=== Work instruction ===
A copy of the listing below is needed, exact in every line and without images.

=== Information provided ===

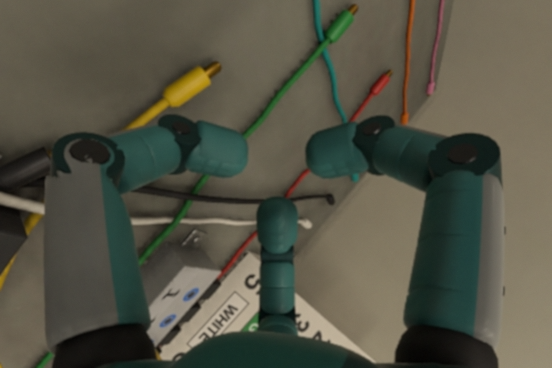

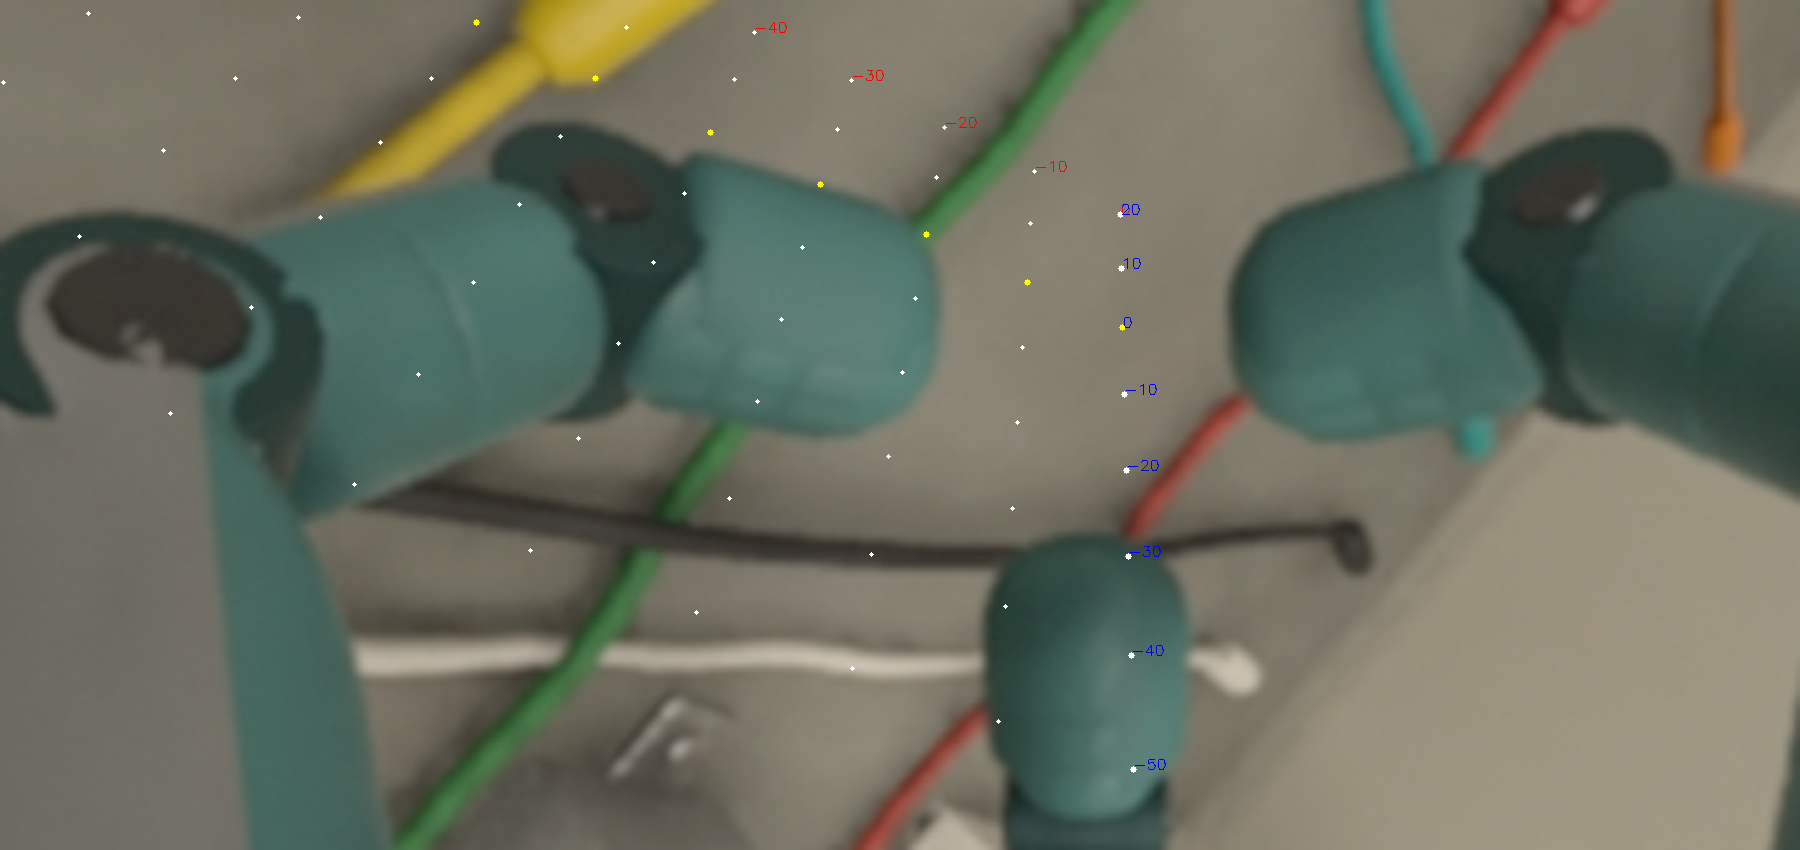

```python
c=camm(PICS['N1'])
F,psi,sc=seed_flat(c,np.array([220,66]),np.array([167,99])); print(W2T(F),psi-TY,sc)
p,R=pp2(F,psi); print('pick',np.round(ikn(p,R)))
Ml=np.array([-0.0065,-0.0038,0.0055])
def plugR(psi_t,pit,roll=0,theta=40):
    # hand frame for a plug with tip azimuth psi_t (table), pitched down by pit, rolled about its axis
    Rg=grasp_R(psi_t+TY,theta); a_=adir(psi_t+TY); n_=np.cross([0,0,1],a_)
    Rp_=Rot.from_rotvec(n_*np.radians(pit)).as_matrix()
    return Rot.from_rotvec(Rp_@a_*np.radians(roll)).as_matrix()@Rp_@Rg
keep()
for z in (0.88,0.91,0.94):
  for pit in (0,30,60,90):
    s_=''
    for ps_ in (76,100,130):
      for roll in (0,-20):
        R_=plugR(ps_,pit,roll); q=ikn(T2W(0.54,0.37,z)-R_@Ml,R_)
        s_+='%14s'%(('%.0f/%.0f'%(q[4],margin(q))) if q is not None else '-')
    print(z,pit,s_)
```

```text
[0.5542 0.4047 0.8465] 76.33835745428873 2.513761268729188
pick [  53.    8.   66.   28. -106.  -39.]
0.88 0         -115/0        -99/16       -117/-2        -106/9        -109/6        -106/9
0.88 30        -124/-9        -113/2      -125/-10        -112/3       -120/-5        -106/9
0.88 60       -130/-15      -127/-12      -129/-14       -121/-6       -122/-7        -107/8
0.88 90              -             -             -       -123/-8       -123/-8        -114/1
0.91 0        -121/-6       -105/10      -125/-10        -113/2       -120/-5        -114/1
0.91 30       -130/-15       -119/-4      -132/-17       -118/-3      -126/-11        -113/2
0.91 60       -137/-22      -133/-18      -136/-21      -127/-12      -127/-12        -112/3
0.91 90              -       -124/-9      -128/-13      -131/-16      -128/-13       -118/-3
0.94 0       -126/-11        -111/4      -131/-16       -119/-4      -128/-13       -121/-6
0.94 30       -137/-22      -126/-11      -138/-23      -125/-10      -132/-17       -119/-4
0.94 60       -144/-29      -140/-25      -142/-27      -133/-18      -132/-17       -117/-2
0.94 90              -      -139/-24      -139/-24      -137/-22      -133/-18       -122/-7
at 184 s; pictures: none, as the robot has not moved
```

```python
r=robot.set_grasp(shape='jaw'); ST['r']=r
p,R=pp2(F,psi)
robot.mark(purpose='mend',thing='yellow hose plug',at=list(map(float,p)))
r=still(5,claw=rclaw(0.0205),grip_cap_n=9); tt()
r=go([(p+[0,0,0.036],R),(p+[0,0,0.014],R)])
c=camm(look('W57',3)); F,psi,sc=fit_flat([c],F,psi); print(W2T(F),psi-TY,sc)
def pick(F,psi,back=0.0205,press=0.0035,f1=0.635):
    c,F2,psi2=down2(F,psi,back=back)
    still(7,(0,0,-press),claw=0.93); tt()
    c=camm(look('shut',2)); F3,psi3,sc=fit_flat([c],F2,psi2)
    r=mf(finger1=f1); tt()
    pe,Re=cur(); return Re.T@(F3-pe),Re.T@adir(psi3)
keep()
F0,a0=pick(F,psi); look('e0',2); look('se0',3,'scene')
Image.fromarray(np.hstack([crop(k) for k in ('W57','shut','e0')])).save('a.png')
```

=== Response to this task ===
```python
c=camm(PICS['N1'])
F,psi,sc=seed_flat(c,np.array([220,66]),np.array([167,99])); print(W2T(F),psi-TY,sc)
p,R=pp2(F,psi); print('pick',np.round(ikn(p,R)))
Ml=np.array([-0.0065,-0.0038,0.0055])
def plugR(psi_t,pit,roll=0,theta=40):
    # hand frame for a plug with tip azimuth psi_t (table), pitched down by pit, rolled about its axis
    Rg=grasp_R(psi_t+TY,theta); a_=adir(psi_t+TY); n_=np.cross([0,0,1],a_)
    Rp_=Rot.from_rotvec(n_*np.radians(pit)).as_matrix()
    return Rot.from_rotvec(Rp_@a_*np.radians(roll)).as_matrix()@Rp_@Rg
keep()
for z in (0.88,0.91,0.94):
  for pit in (0,30,60,90):
    s_=''
    for ps_ in (76,100,130):
      for roll in (0,-20):
        R_=plugR(ps_,pit,roll); q=ikn(T2W(0.54,0.37,z)-R_@Ml,R_)
        s_+='%14s'%(('%.0f/%.0f'%(q[4],margin(q))) if q is not None else '-')
    print(z,pit,s_)
```

```text
[0.5542 0.4047 0.8465] 76.33835745428873 2.513761268729188
pick [  53.    8.   66.   28. -106.  -39.]
0.88 0         -115/0        -99/16       -117/-2        -106/9        -109/6        -106/9
0.88 30        -124/-9        -113/2      -125/-10        -112/3       -120/-5        -106/9
0.88 60       -130/-15      -127/-12      -129/-14       -121/-6       -122/-7        -107/8
0.88 90              -             -             -       -123/-8       -123/-8        -114/1
0.91 0        -121/-6       -105/10      -125/-10        -113/2       -120/-5        -114/1
0.91 30       -130/-15       -119/-4      -132/-17       -118/-3      -126/-11        -113/2
0.91 60       -137/-22      -133/-18      -136/-21      -127/-12      -127/-12        -112/3
0.91 90              -       -124/-9      -128/-13      -131/-16      -128/-13       -118/-3
0.94 0       -126/-11        -111/4      -131/-16       -119/-4      -128/-13       -121/-6
0.94 30       -137/-22      -126/-11      -138/-23      -125/-10      -132/-17       -119/-4
0.94 60       -144/-29      -140/-25      -142/-27      -133/-18      -132/-17       -117/-2
0.94 90              -      -139/-24      -139/-24      -137/-22      -133/-18       -122/-7
at 184 s; pictures: none, as the robot has not moved
```

```python
r=robot.set_grasp(shape='jaw'); ST['r']=r
p,R=pp2(F,psi)
robot.mark(purpose='mend',thing='yellow hose plug',at=list(map(float,p)))
r=still(5,claw=rclaw(0.0205),grip_cap_n=9); tt()
r=go([(p+[0,0,0.036],R),(p+[0,0,0.014],R)])
c=camm(look('W57',3)); F,psi,sc=fit_flat([c],F,psi); print(W2T(F),psi-TY,sc)
def pick(F,psi,back=0.0205,press=0.0035,f1=0.635):
    c,F2,psi2=down2(F,psi,back=back)
    still(7,(0,0,-press),claw=0.93); tt()
    c=camm(look('shut',2)); F3,psi3,sc=fit_flat([c],F2,psi2)
    r=mf(finger1=f1); tt()
    pe,Re=cur(); return Re.T@(F3-pe),Re.T@adir(psi3)
keep()
F0,a0=pick(F,psi); look('e0',2); look('se0',3,'scene')
Image.fromarray(np.hstack([crop(k) for k in ('W57','shut','e0')])).save('a.png')
```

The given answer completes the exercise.